En 1969 déjà, des détracteurs n'ont pas manqué de jeter le doute sur l'événement et, s'appuyant sur les défauts que présentaient les images diffusés par la télévision et sur le mouvement du drapeau agité par une brise improbable sur la Lune, ont conclu à la mise en scène. Les réponses scientifiques expliquant les anomalies de luminosité par la surface réfléchissante de la Lune et l'ondoyance du drapeau par la force de l'inertie lors de son déploiement ne les ont pas fait démordre.
Le rédacteur en chef Dickon Ross commenta la situation avec beaucoup de tristesse : « l'atterrissage d'Apollo fut la manifestation la plus remarquable du génie humain.
Il est par conséquent profondément regrettable qu'un si grand nombre de gens puissent penser que la première marche sur la Lune n'a jamais eu lieu et que l'adhésion du public envers la légitimité de la science et de la technique semble décliner au fil du temps ».
En cette journée historique du 21 Juillet 1969, face à la crédulité des regards posés sur lui, il sût qu'aucun argument ne résisterait au piège qu'avait noué le Taleb avant même l'entame de toute discussion. Ce n'était pas le jour de la raison, il se contenta alors de rappeler à l'assistance que Dieu a doté l'homme d'intelligence et que le véritable blasphème serait de renoncer à en tirer profit et il s'empressa de renter chez lui.
Le soir, suffocant dans le petit réduit qui lui était réservé dans la demeure familiale, il prit le fin matelas traditionnel qui lui servait de couche et s'installa, dans la cour, sous les étoiles.

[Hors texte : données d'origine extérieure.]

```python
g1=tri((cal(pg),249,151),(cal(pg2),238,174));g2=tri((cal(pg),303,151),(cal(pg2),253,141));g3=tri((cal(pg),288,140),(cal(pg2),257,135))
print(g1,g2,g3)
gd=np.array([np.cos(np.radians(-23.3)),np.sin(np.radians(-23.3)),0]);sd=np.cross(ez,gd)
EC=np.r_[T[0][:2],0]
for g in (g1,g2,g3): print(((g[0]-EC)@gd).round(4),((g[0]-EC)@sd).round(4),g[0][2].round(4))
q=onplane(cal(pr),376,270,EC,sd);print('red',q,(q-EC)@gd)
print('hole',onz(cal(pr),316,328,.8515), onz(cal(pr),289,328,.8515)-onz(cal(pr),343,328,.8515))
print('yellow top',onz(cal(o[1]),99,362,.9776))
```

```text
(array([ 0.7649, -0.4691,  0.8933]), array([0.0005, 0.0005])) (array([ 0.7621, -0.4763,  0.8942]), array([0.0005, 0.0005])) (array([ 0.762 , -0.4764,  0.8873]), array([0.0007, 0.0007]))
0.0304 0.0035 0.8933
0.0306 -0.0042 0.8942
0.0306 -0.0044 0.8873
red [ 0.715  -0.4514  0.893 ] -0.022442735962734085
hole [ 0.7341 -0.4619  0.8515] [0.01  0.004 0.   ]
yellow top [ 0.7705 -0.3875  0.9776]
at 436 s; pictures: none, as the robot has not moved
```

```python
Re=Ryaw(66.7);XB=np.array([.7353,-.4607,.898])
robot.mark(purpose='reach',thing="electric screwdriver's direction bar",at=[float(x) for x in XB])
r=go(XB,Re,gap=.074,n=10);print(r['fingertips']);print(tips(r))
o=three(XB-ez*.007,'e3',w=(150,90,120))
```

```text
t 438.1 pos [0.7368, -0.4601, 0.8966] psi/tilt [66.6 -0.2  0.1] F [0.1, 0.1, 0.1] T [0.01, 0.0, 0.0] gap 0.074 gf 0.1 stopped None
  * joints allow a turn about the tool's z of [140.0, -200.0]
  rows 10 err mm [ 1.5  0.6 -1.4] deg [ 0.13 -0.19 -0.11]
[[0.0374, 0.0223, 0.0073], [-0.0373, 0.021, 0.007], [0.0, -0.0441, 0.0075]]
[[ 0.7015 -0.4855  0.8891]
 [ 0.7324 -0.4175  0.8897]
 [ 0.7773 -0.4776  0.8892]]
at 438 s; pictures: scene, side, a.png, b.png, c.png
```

Sa mère, l'ayant vu faire, l'interpella à haute voix pour lui déconseiller de dormir sous la Lune. Une Lune que les hommes venaient à peine de fouler. Le lendemain sur le chemin du centre ville, il entendit une musique que diffusait un disquaire du coin et la chanteuse de Raï qui se plaignait que son bien-aimé tarde à rentrer alors qu'Apollo avait vite fait de revenir de la Lune. Ainsi, la chanteuse admettait la prouesse scientifique ; comme quoi l'Amour ne rend pas toujours aveugle.